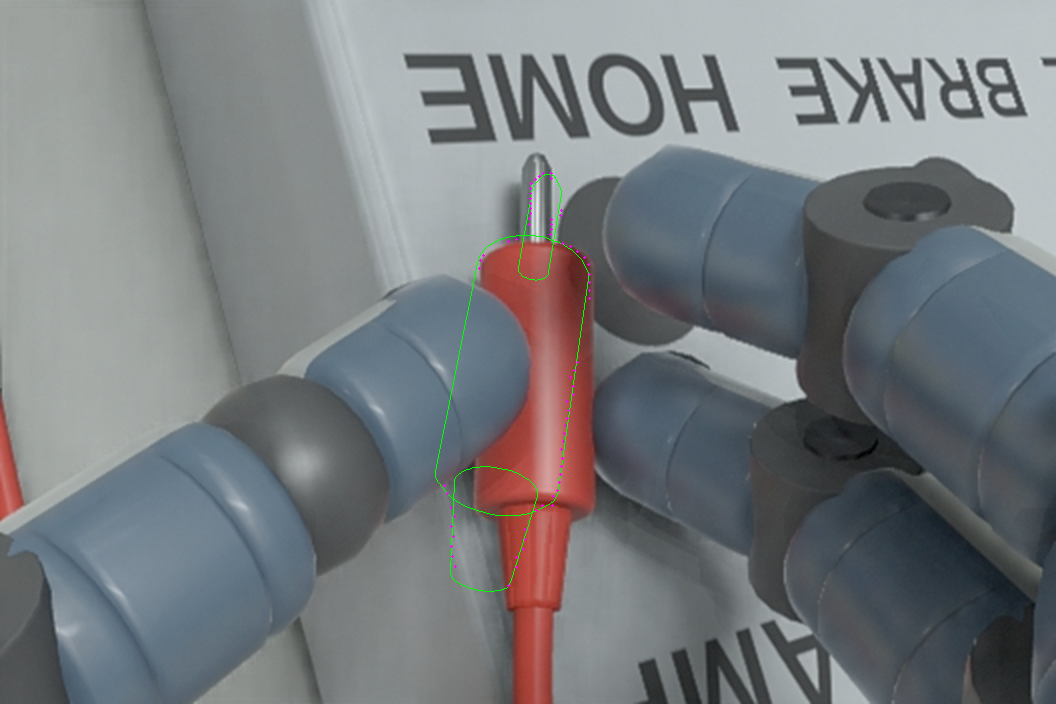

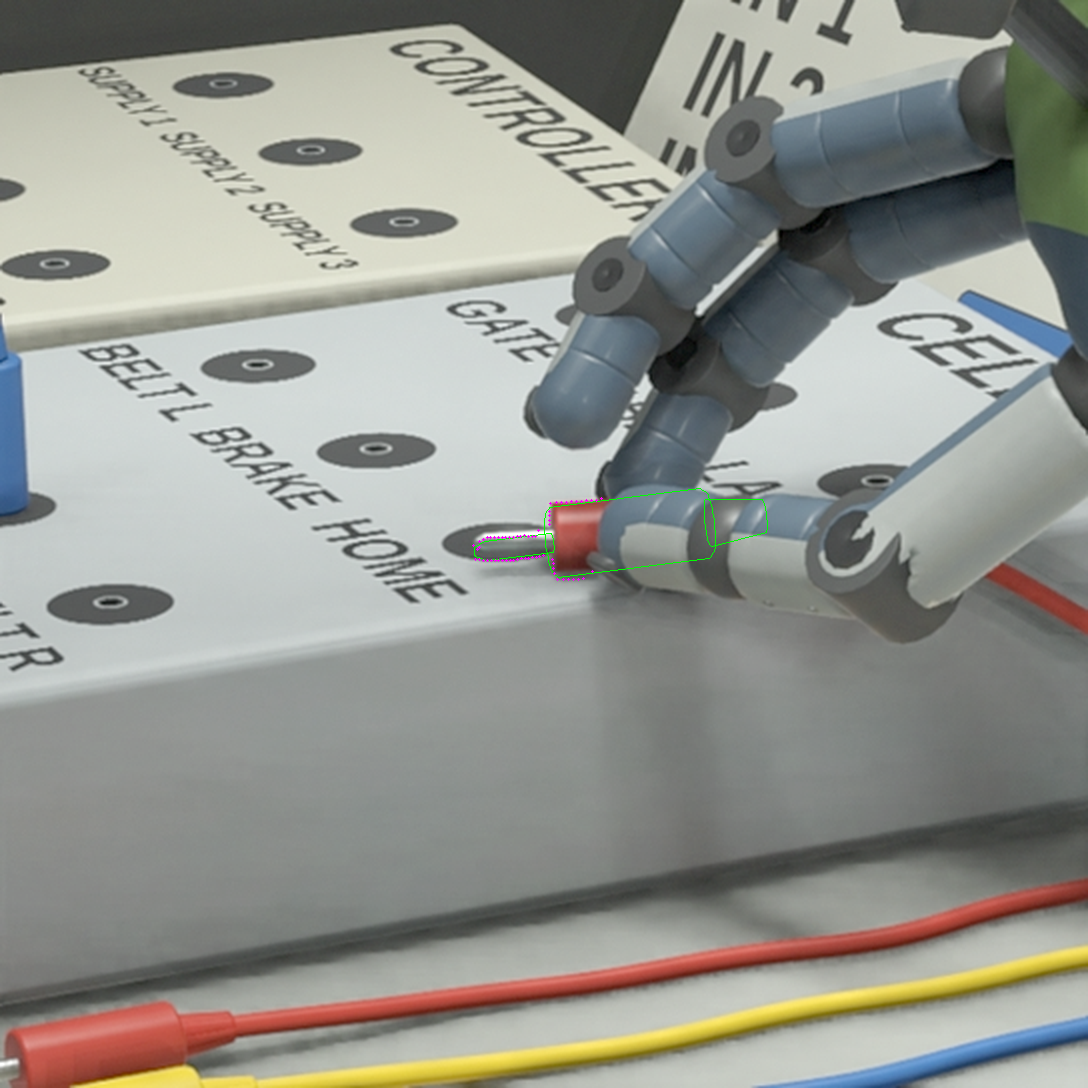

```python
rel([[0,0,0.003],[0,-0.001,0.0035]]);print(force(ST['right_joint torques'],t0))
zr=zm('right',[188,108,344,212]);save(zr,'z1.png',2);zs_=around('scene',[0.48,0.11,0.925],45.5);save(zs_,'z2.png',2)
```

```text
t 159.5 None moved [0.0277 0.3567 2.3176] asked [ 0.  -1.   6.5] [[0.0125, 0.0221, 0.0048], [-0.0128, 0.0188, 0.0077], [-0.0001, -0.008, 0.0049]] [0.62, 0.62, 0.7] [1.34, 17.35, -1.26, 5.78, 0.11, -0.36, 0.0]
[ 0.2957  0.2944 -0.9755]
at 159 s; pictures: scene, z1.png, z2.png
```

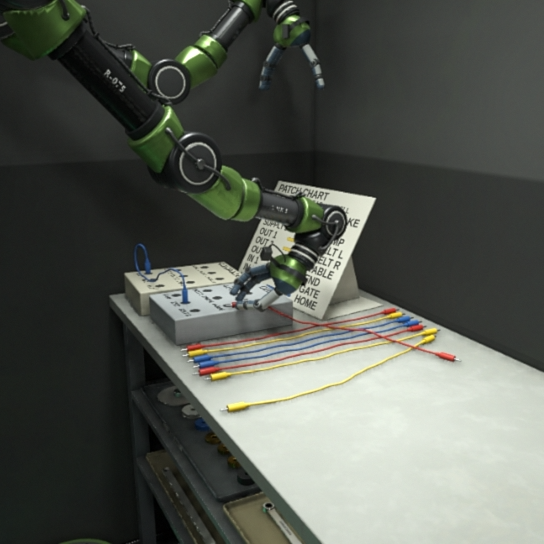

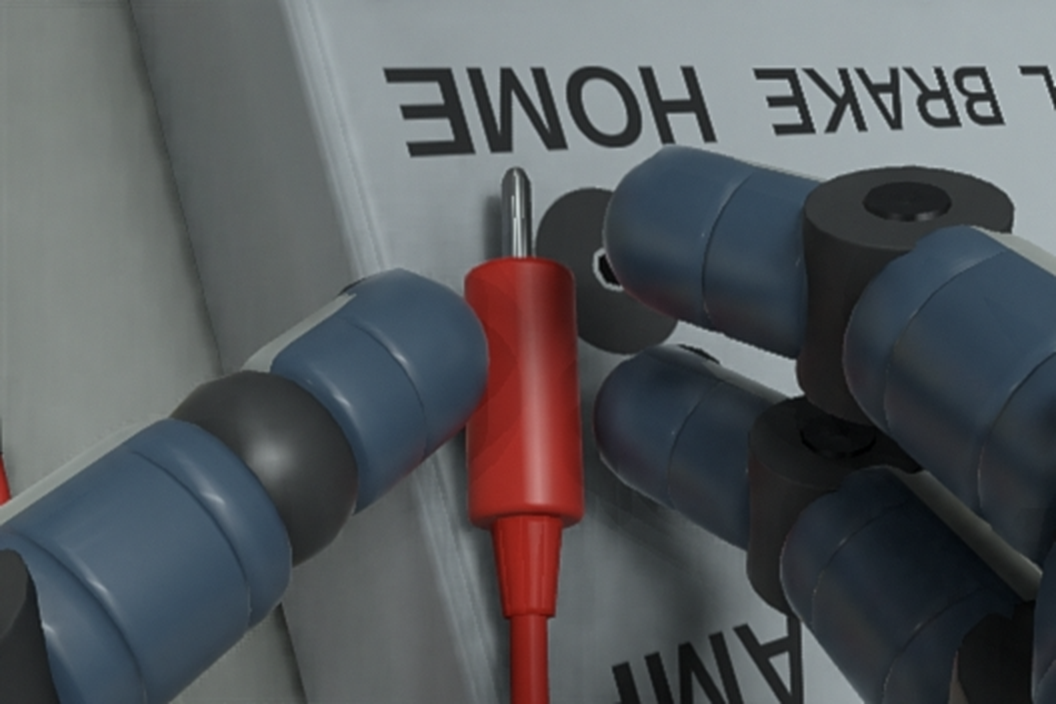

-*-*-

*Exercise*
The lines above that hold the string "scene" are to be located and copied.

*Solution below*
zr=zm('right',[188,108,344,212]);save(zr,'z1.png',2);zs_=around('scene',[0.48,0.11,0.925],45.5);save(zs_,'z2.png',2)
at 159 s; pictures: scene, z1.png, z2.png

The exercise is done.